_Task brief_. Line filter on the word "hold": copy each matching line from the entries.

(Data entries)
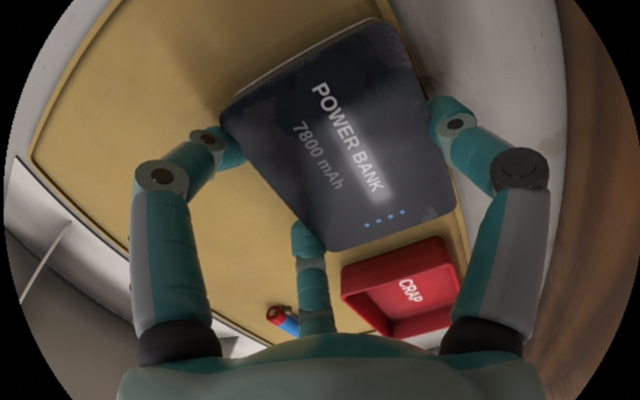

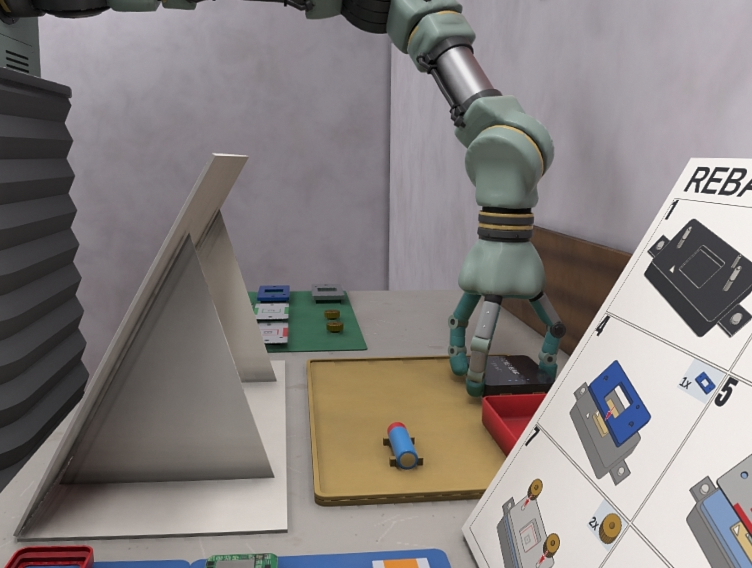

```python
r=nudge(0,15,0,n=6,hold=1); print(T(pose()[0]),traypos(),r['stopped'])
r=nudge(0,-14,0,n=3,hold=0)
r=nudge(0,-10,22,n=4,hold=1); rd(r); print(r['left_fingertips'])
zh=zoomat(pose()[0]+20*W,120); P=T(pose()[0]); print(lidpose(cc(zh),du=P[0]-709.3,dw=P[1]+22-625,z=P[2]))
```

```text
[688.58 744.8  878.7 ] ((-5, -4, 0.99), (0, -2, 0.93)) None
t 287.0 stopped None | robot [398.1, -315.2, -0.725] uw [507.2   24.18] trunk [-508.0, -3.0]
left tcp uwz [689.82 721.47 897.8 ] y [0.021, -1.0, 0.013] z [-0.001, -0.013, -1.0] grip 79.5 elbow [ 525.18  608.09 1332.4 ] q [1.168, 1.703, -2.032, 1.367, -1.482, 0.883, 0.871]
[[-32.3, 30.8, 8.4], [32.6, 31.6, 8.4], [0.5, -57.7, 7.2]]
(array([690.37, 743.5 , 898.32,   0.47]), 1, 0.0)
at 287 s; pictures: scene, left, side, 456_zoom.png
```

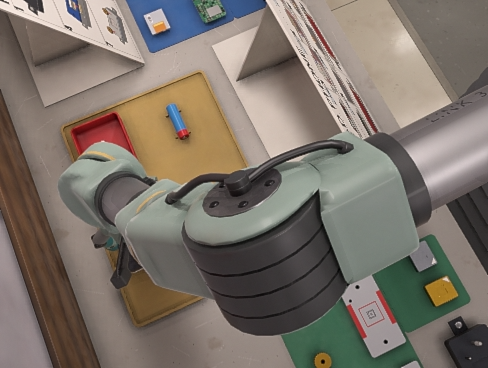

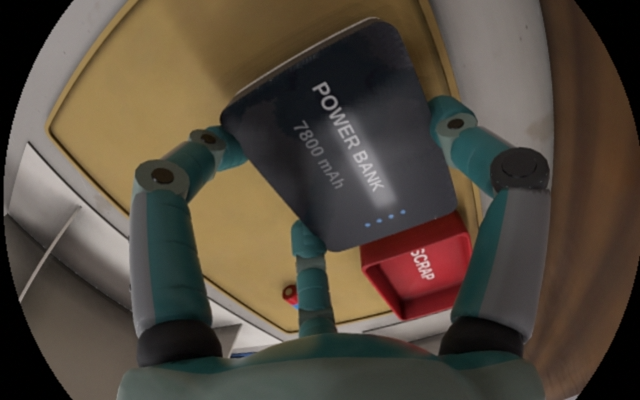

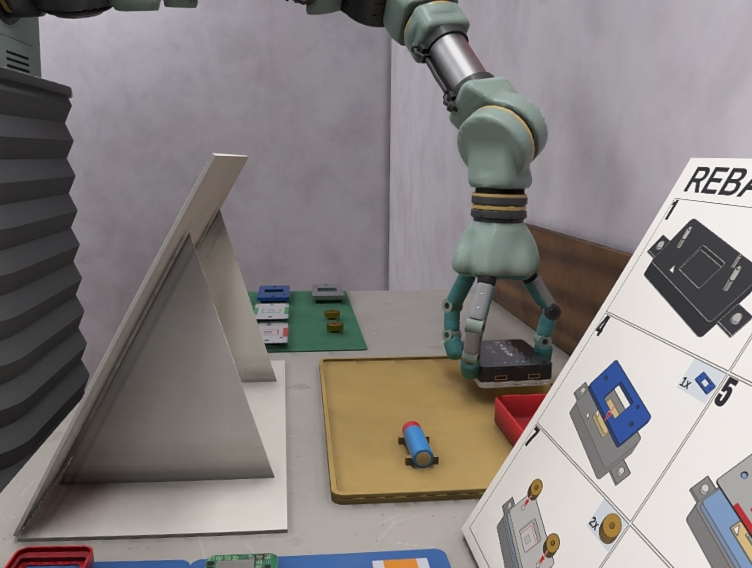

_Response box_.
r=nudge(0,15,0,n=6,hold=1); print(T(pose()[0]),traypos(),r['stopped'])
r=nudge(0,-14,0,n=3,hold=0)
r=nudge(0,-10,22,n=4,hold=1); rd(r); print(r['left_fingertips'])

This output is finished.